I really believe there are people out there that produce good code with these things, but all I've seen so far has been tragic.
Luckily, I've witnessed a few snap out of it and care again. Literally looks to me as if they had a substance abuse problem for a couple of months.
If you take a critical look at what comes out of contemporary agentic workflows, I think the conclusion must be that it's not there. So yeah, if you're a good reviewer, you would perhaps come to that conclusion much sooner.
I don't believe this at all, because all I've seen so far is tragic
I would need to see any evidence of good quality work coming from AI assisted devs before I start to entertain the idea myself. So far all I see is low effort low quality code that the dev themself is unable to reason about
I'm not even anti-LM. Little things—research, "write TS types for this object", search my codebase, go figure out exactly what line in the Django rest framework is causing this weird behavior, —are working great and saving me an hour here and 15m there.

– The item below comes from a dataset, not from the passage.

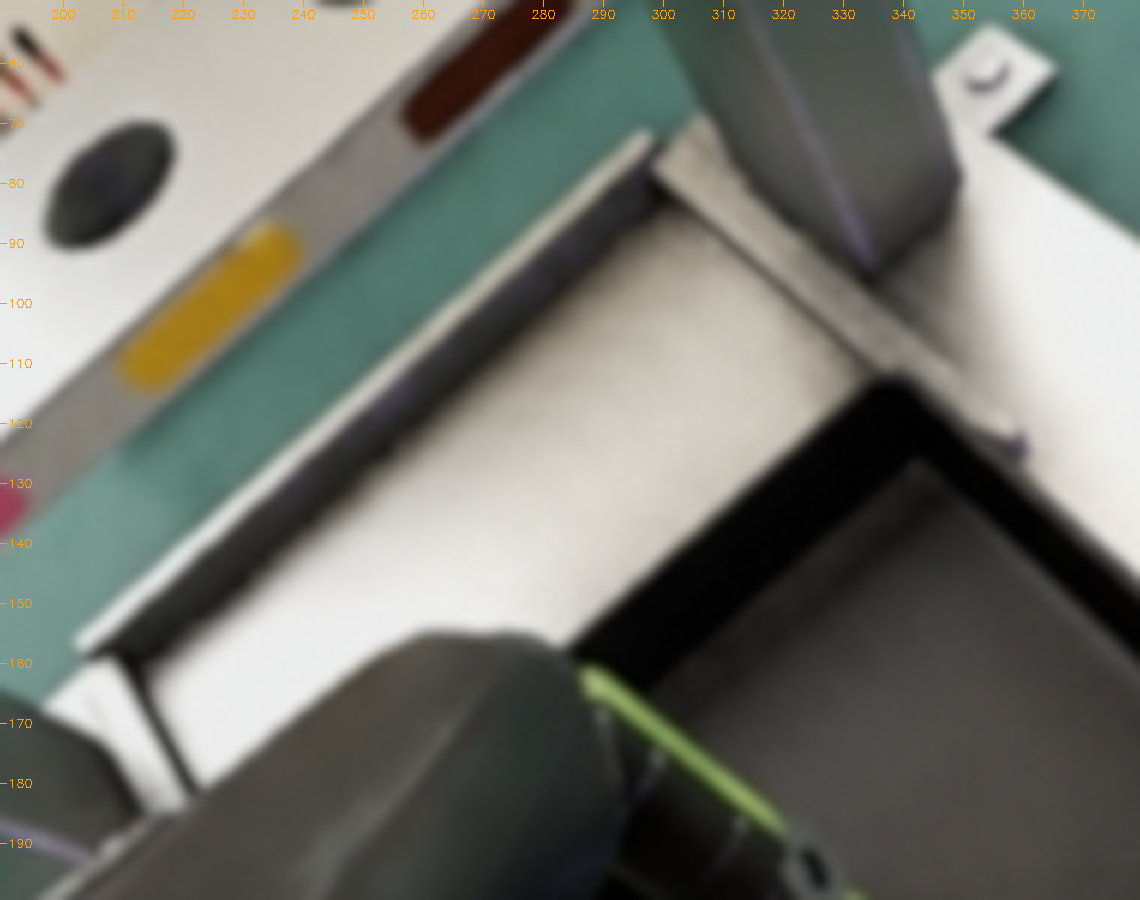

It's really obvious when people lean on it, because they don't act like a beginner (trying things that might not work) or just being sloppy (where there's a logic ot it but there's no attention to detail), but it's like they copy pasted from Stackoverflow search results at random and there are pieces that might belong but the totality is incoherent.
I'm definitely not anti LLM, I use them all the time. Just not for generating code. I give it a go every couple of months, probably wasting more time on it than I should. I don't think I've felt any real advancements since last year around this time, and this agentic hype seems to be a bit ahead of its time, to put it mildly. But I absolutely get a lot of value out of them.